この木は、宮崎県の県木フェニックスというらしい。

なるほど、道の駅フェニックスとはこれのことを言っていたのか。

通りで不死鳥の要素に欠けると思った。

 

 

幸島

幸島の猿の話を聞いたのは、大学の授業でのことだった。

この島の猿には独自の文化が発達している。

それは、さつまいもを海で洗うことで塩味を付け、甘みを際立たせて美味しく食べるというものだ。

元々この島の猿は土で汚れた芋を川や海で洗って食べることがあったらしいが、ある時とあるメスの猿が、汚れていない芋を海水で洗って食べ、それから他の猿も真似してこの文化が定着したのだという。

人間を他の動物と分ける要素については、古くから議論されてきたが、そのうちの一つが文化を持つということだった。

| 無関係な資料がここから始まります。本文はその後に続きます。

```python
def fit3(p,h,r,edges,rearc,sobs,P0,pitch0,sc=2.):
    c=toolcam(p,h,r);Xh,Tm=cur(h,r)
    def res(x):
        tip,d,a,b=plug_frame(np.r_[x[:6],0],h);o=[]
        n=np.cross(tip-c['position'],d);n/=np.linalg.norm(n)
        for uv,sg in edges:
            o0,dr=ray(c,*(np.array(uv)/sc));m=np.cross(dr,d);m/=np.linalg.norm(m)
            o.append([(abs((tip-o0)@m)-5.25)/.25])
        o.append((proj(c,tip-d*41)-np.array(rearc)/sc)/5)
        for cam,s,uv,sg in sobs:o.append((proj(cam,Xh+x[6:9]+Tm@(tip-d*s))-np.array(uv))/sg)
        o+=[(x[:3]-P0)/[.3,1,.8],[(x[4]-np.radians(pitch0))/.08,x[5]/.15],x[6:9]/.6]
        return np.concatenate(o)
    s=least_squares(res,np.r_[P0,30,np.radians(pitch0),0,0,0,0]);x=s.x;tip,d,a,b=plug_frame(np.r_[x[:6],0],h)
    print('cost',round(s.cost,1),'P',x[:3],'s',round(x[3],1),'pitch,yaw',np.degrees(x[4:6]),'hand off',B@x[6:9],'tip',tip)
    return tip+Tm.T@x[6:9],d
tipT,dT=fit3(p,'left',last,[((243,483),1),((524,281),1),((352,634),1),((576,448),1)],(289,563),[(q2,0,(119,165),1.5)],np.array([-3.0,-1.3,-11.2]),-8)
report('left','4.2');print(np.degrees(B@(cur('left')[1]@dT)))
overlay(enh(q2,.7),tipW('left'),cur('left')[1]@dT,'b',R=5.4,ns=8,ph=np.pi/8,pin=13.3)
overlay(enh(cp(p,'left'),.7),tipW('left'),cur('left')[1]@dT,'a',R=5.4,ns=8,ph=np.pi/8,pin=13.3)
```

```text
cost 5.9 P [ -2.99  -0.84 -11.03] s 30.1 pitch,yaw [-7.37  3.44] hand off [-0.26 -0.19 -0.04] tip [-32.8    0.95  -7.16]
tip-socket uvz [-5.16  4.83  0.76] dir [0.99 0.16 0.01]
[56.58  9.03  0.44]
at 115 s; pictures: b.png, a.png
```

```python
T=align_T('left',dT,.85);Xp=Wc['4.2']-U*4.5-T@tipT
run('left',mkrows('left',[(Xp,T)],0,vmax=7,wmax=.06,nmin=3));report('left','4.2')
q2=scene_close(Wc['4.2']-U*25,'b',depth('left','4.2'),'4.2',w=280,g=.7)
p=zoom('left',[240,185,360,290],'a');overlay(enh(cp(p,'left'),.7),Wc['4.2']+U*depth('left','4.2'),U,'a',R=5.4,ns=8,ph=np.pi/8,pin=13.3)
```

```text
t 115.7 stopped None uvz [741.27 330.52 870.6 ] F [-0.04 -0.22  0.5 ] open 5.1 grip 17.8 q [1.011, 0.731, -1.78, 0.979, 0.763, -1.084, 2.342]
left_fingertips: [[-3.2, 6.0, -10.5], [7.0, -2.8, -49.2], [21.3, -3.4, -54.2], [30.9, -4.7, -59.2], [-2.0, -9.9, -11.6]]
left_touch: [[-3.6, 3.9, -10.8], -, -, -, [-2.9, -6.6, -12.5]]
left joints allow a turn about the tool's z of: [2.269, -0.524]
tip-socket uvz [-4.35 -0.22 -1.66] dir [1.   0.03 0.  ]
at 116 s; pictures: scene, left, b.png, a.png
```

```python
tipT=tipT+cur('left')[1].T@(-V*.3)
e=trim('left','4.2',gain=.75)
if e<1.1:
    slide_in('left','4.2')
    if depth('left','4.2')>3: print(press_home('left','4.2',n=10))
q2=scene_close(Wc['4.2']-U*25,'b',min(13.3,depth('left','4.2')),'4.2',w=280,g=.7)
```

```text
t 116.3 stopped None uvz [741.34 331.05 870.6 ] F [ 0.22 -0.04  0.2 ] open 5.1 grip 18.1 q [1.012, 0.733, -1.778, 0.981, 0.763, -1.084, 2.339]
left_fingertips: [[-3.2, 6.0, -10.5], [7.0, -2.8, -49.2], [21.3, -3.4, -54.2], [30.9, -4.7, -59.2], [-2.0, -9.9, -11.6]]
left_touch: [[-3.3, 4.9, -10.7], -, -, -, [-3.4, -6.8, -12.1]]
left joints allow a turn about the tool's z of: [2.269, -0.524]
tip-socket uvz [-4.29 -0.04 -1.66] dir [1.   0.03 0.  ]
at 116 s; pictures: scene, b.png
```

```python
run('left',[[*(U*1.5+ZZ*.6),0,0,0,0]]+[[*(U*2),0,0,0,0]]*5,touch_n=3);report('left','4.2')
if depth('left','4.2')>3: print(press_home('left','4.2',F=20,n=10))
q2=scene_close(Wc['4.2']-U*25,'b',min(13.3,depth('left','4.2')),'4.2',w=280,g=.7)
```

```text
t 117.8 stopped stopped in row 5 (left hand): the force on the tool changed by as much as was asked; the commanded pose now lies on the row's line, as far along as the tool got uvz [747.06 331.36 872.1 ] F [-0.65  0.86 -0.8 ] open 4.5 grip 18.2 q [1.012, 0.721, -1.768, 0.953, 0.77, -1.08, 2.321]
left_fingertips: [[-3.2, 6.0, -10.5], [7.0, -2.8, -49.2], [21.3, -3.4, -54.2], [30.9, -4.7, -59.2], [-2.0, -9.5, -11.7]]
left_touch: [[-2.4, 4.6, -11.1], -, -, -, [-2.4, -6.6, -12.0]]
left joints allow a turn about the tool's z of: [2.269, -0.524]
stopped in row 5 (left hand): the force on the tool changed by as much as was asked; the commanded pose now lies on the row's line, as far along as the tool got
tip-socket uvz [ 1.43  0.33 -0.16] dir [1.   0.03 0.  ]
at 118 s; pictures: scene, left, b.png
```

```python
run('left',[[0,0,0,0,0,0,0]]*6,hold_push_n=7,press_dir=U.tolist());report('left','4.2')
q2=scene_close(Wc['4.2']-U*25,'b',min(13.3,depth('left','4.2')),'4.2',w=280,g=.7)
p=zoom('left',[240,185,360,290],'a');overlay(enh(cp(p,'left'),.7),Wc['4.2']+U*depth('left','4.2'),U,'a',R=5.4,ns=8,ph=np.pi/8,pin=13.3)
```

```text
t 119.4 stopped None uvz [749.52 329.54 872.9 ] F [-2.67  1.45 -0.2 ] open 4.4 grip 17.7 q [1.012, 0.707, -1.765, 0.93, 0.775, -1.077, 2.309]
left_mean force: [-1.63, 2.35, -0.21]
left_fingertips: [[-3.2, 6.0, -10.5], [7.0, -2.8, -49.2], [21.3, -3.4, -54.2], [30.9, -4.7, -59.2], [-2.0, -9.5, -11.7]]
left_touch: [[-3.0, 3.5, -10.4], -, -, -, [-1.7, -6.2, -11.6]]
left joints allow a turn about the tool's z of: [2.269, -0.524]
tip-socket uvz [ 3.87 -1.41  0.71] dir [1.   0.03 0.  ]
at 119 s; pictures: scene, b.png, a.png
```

しかし、文化を持つ猿の集団(この行動は幸島以外の猿では見られないため文化と呼べる)が発見されたことでこの説は否定される。

世界的に見ても貴重な発見なのである。

文化を持つ動物の最初の発見がこれだったかどうかは、ちょっと忘れたけれども……。

そしてこの幸島の猿の文化を発見したのが京都大学霊長類研究所の研究者なのだ。

 

その幸島が見える所まで来た。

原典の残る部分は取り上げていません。